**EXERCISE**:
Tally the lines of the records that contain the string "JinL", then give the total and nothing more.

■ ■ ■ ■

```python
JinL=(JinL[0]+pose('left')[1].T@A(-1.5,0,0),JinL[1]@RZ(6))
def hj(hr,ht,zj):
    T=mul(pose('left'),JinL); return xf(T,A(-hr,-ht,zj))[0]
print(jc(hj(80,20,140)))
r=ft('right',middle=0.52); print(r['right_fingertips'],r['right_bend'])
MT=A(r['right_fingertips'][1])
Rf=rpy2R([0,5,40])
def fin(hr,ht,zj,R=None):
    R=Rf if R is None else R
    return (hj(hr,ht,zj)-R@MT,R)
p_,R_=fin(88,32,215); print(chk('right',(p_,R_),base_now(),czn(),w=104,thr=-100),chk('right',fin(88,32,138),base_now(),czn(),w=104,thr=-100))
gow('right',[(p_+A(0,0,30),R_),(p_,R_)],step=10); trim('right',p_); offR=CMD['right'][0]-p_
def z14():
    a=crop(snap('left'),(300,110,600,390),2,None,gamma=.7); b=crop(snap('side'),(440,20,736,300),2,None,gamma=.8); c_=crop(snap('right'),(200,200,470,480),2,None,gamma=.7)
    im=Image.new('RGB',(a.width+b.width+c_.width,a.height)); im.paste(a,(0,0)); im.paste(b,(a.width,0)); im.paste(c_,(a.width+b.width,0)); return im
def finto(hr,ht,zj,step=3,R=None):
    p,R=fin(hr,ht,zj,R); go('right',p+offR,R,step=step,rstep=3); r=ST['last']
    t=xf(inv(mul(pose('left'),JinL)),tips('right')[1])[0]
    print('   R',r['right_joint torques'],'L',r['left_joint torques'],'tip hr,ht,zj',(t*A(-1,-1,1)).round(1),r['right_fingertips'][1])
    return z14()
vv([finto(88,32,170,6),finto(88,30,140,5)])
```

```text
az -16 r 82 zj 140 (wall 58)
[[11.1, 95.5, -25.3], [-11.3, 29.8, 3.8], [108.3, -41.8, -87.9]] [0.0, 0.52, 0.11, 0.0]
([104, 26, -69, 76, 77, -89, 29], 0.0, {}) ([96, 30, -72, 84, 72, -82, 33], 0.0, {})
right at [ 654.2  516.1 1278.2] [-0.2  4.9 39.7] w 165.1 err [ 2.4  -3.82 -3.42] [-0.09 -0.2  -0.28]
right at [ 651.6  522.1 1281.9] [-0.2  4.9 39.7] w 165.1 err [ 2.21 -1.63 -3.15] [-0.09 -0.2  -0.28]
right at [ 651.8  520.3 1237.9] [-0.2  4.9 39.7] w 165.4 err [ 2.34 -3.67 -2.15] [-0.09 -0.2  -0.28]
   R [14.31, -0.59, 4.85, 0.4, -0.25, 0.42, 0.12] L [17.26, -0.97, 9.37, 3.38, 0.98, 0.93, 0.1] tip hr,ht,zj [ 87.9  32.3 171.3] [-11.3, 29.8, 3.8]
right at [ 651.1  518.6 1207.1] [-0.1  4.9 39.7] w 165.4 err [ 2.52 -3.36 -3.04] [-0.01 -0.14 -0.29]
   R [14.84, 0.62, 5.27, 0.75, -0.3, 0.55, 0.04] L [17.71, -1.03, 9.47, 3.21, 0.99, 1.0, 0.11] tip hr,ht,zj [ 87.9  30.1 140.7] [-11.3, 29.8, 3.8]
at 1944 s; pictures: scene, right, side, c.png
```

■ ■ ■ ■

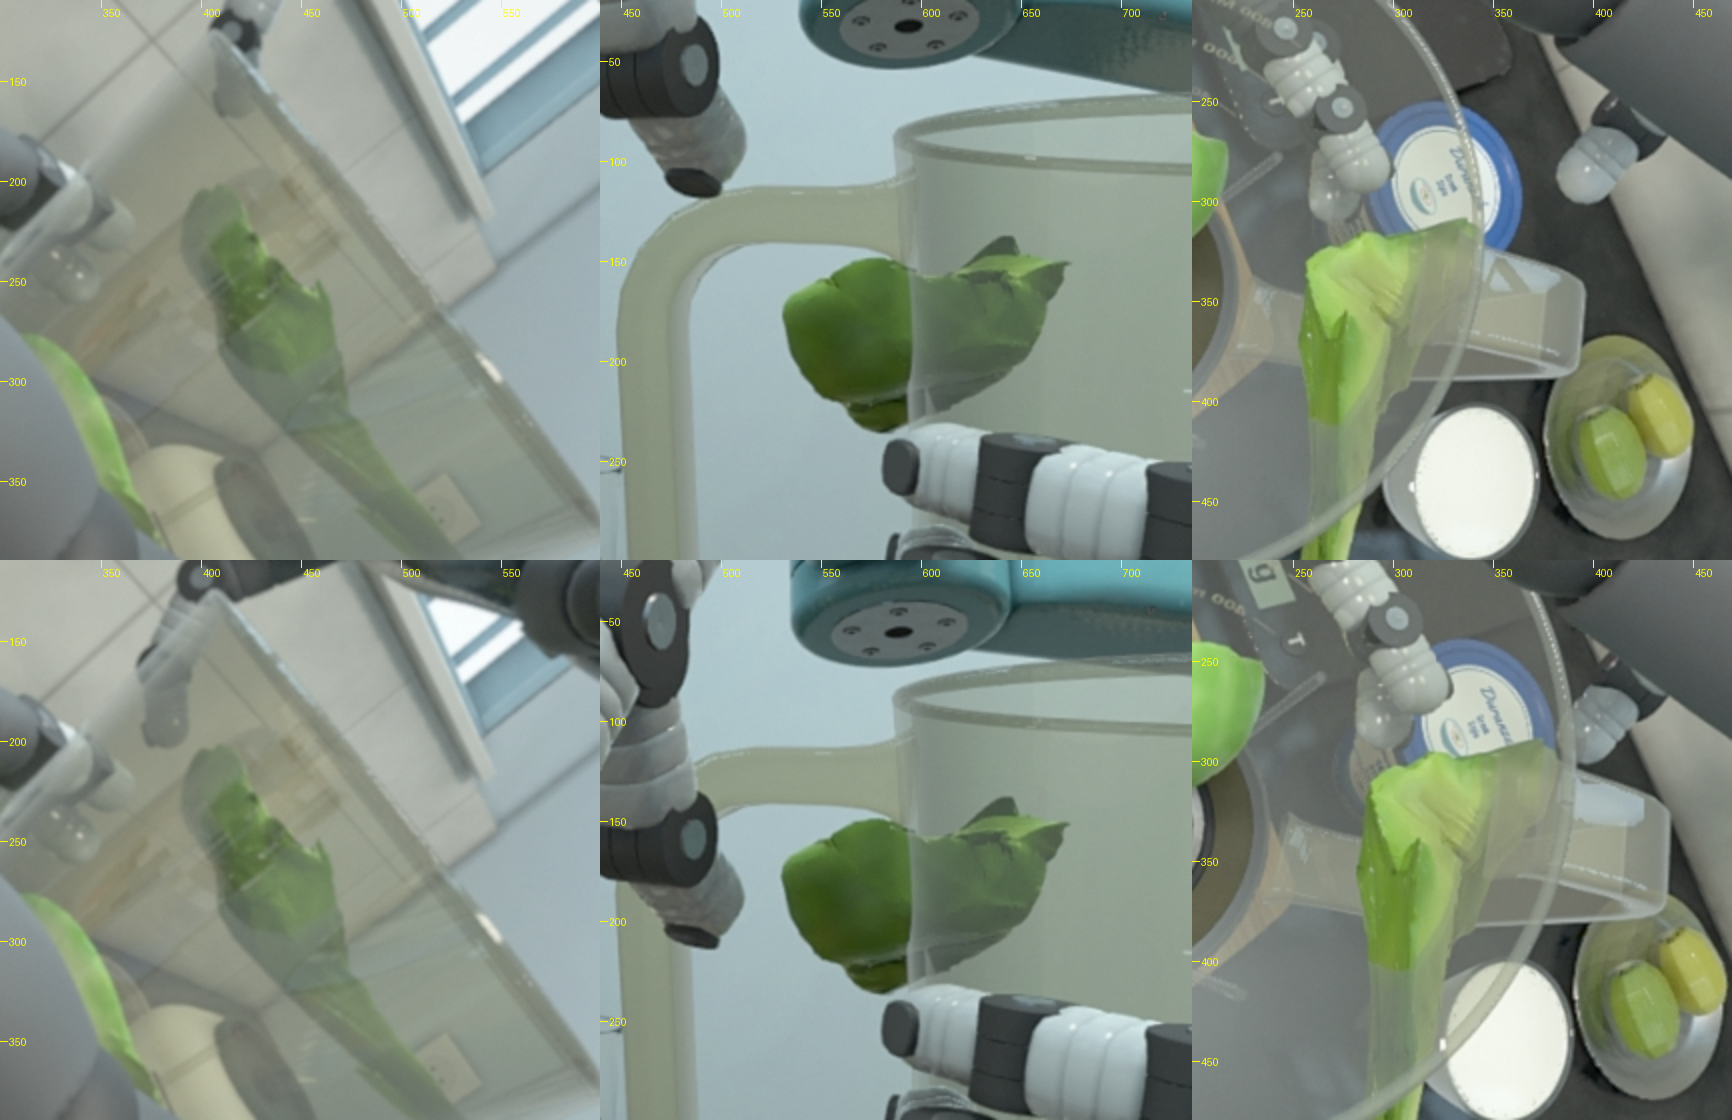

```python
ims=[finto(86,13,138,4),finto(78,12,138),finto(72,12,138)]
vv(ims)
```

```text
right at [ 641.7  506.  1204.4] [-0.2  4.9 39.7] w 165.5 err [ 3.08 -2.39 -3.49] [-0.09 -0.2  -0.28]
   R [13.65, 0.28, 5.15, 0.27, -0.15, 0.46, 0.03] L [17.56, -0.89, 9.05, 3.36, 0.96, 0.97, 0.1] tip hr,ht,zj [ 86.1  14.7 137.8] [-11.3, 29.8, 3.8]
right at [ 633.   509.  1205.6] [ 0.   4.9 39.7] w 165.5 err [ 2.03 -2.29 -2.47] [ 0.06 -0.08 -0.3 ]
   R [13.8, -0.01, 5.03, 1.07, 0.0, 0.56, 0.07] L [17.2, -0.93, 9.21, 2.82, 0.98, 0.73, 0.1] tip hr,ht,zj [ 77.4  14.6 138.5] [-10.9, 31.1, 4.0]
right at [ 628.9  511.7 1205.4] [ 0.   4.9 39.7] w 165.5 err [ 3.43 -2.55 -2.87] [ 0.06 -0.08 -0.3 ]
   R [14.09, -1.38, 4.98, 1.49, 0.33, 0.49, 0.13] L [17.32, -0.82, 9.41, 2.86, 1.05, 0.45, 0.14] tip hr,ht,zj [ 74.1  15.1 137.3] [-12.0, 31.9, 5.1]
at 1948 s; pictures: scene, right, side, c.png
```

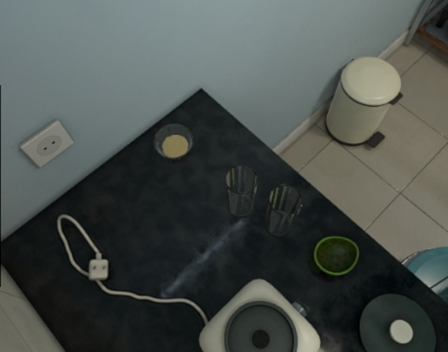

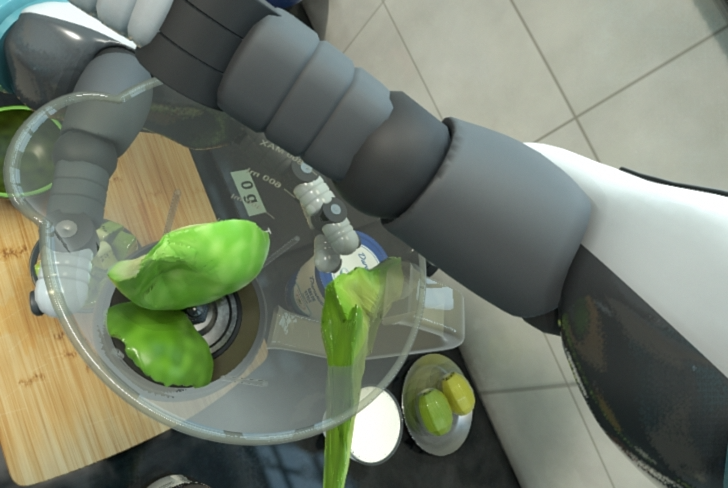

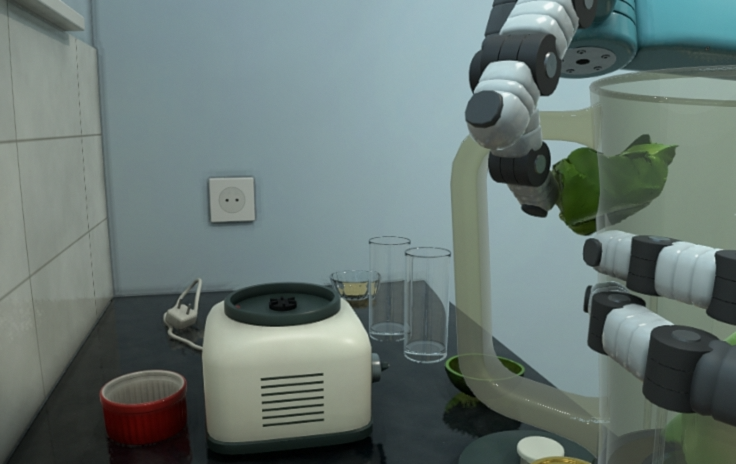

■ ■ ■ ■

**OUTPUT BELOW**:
3